Not everyone is wired to work best between the hours of 9 a.m. and 5 p.m. Some people are morning larks and others are night owls. Some focus best in a noisy coffee shop while others need silence. You may have developed optimization rules as a way to control your productivity and output, but those rules don’t account for your natural inclinations or fluctuating needs on a given day.
The first step to breaking free from unhelpful inner rules is learning to spot them. Here are some red flags that you’re dealing with a potentially problematic “rule”:
It’s phrased as a demand. Rules often contain command language—words like “should,” “need to,” “can’t,” or “must.” While not all rules are harmful (e.g., “I should refrain from violence” tends to be a useful rule for living in a peaceful society), optimization rules can be rigid and disregard natural ebbs and flows to our energy levels and needs.

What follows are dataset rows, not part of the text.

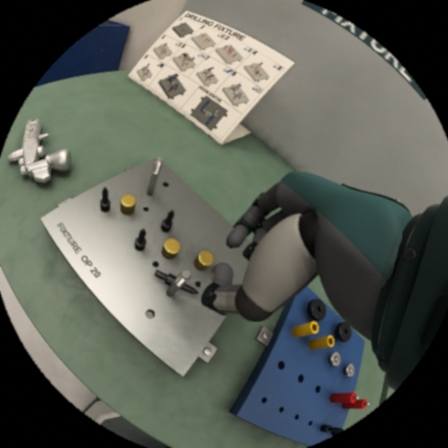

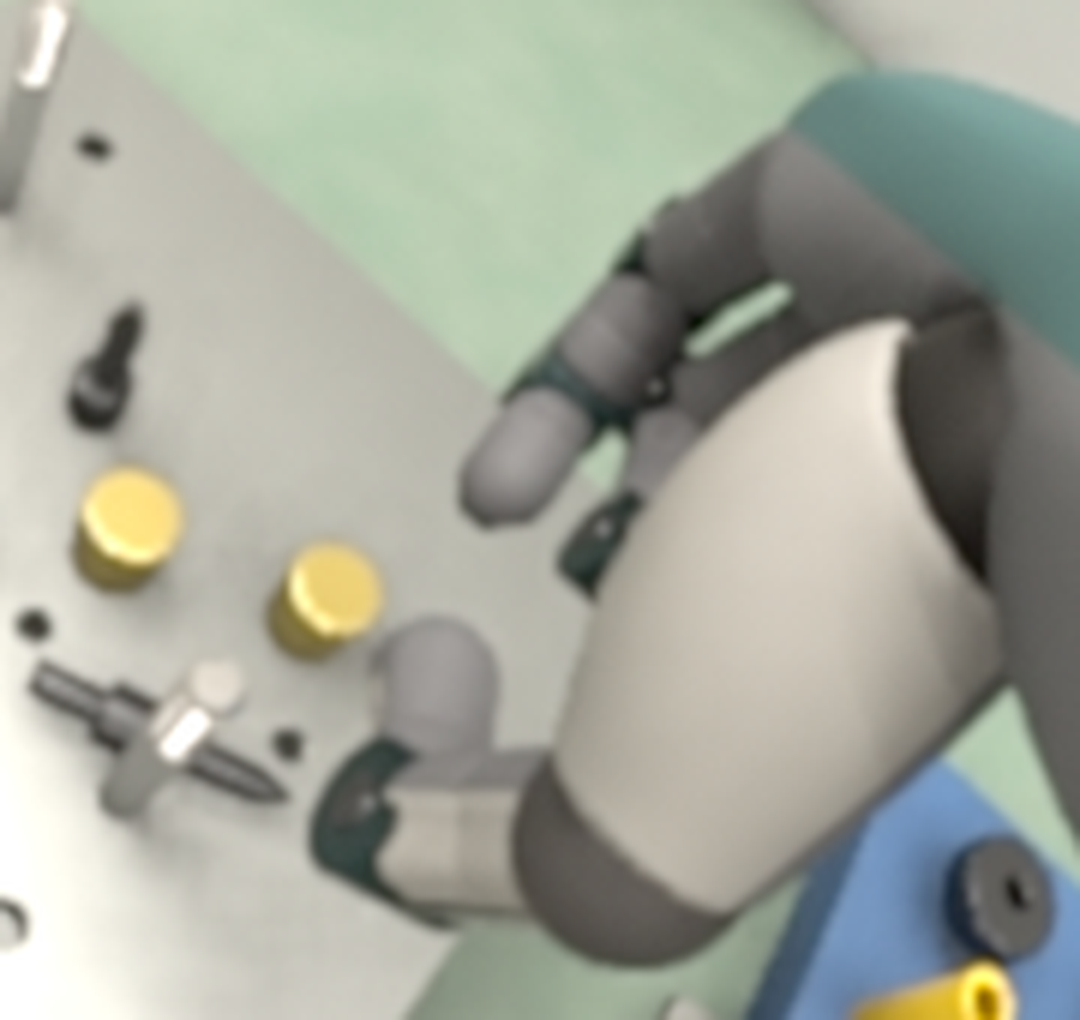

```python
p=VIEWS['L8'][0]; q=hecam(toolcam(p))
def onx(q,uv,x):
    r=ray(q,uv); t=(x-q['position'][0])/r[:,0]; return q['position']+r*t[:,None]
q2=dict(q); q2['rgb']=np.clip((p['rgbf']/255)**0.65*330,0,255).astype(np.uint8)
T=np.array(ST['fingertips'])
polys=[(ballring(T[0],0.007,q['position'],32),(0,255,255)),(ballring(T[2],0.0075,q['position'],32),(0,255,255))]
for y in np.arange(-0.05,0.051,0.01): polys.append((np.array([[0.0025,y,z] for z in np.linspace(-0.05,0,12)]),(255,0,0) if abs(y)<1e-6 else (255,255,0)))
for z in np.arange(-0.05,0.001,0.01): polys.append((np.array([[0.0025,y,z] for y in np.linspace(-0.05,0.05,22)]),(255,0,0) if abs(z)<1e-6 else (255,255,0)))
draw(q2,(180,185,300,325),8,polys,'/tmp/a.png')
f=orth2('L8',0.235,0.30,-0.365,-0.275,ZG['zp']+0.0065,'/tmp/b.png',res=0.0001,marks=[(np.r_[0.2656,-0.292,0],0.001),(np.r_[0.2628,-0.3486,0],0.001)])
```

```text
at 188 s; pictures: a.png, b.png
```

It encourages rigidity. Rules often contain words like “never” or “always,” but even helpful rules have exceptions. Following a rule of “I should always refrain from violence” may be useful in 99.9 percent of situations, but harmful in the rare situation where you need to defend yourself from an attacker.

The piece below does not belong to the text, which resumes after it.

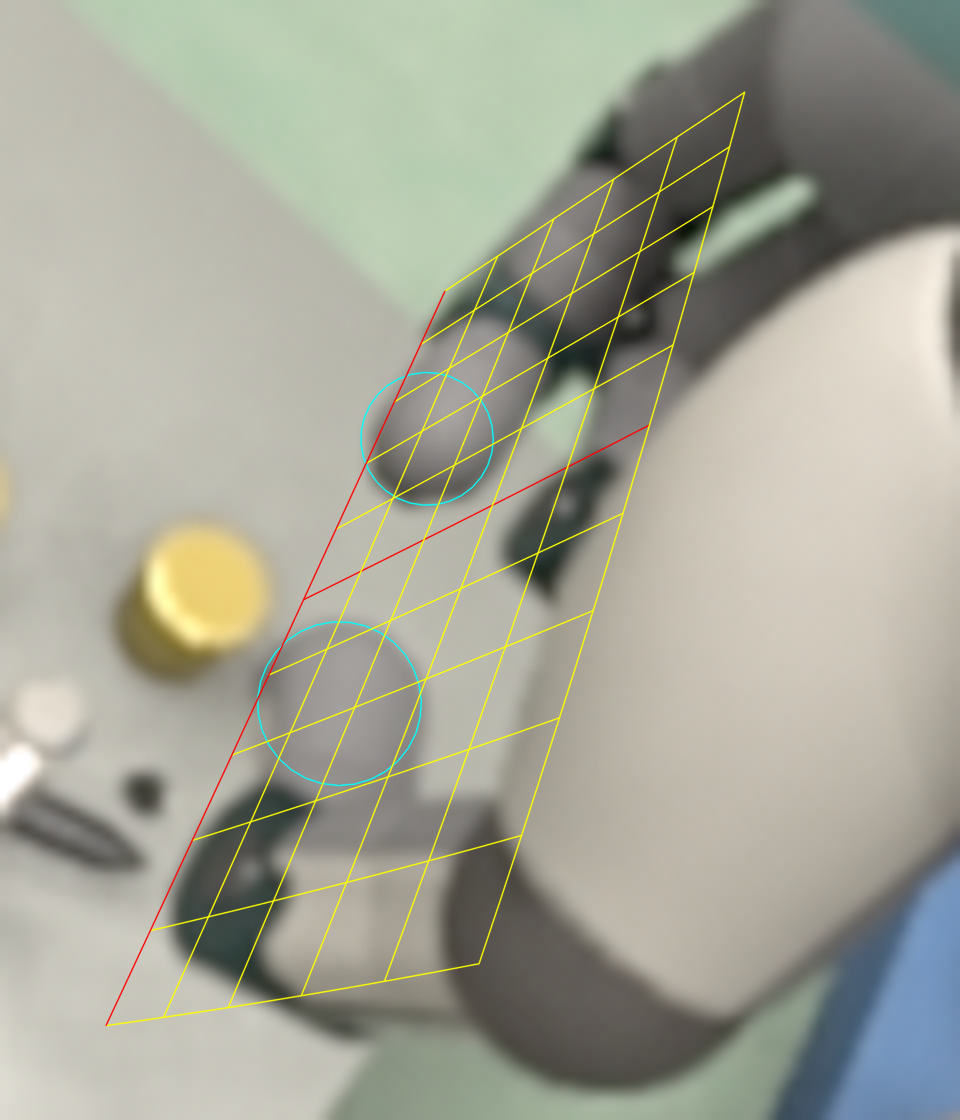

It links your performance to your worthiness. Rules imply that you’re bad, wrong, or deficient in some way if you don’t achieve a particular standard. They can make you feel undeserving of anything good in life when you can’t meet that impossible standard.
It reeks of judgment. Rules put you (or others) into categories of inferior vs. superior based on arbitrary metrics (how much one eats, sleeps, or works; what someone looks like; whether they have a partner or high-status job; and so on). Sometimes these judgments can remind you of a parent, family member, boss, childhood bully, or other judgmental figure from your life.
It evokes feelings of inadequacy. One way to spot a rule is by noticing what it evokes. Do you feel anxious, fearful, guilty, or ashamed? Do you feel suffocated, resentful, or frustrated? Even if a rule seems to be “for your own good,” the way it’s presented tends to make you feel like you’re failing.
It triggers a sense of urgency. Rules can land as threats, making you feel like you need to solve or fix things right away. Notice whether you feel inclined to engage in a “fixing” behavior in response, such as counting, tracking, planning, researching, or even just fixating on the situation at hand.
Keep in mind that a rule is harmful for its rigidity, delivery method, and attachment of “success” and “failure” to your worth. It’s not about the subject matter. You can value something without shaming yourself into achieving it. You can value health or fitness, for example, without buying into any rules about “needing” to go to the gym a certain number of times per week.
You can’t control what thoughts pop into your head, but you can control how much significance you attach to them. What you water grows. The more emphasis you put on a punishing or judgmental thought, the more important it seems. If you give those thoughts a lot of importance, they can become all-consuming and take over your life.
Meanwhile, the more you practice noticing harsh and punishing thoughts, and intentionally shift to more compassionate ones, the easier it will become to notice when a thought is rooted in optimization rules and therefore not worth taking seriously.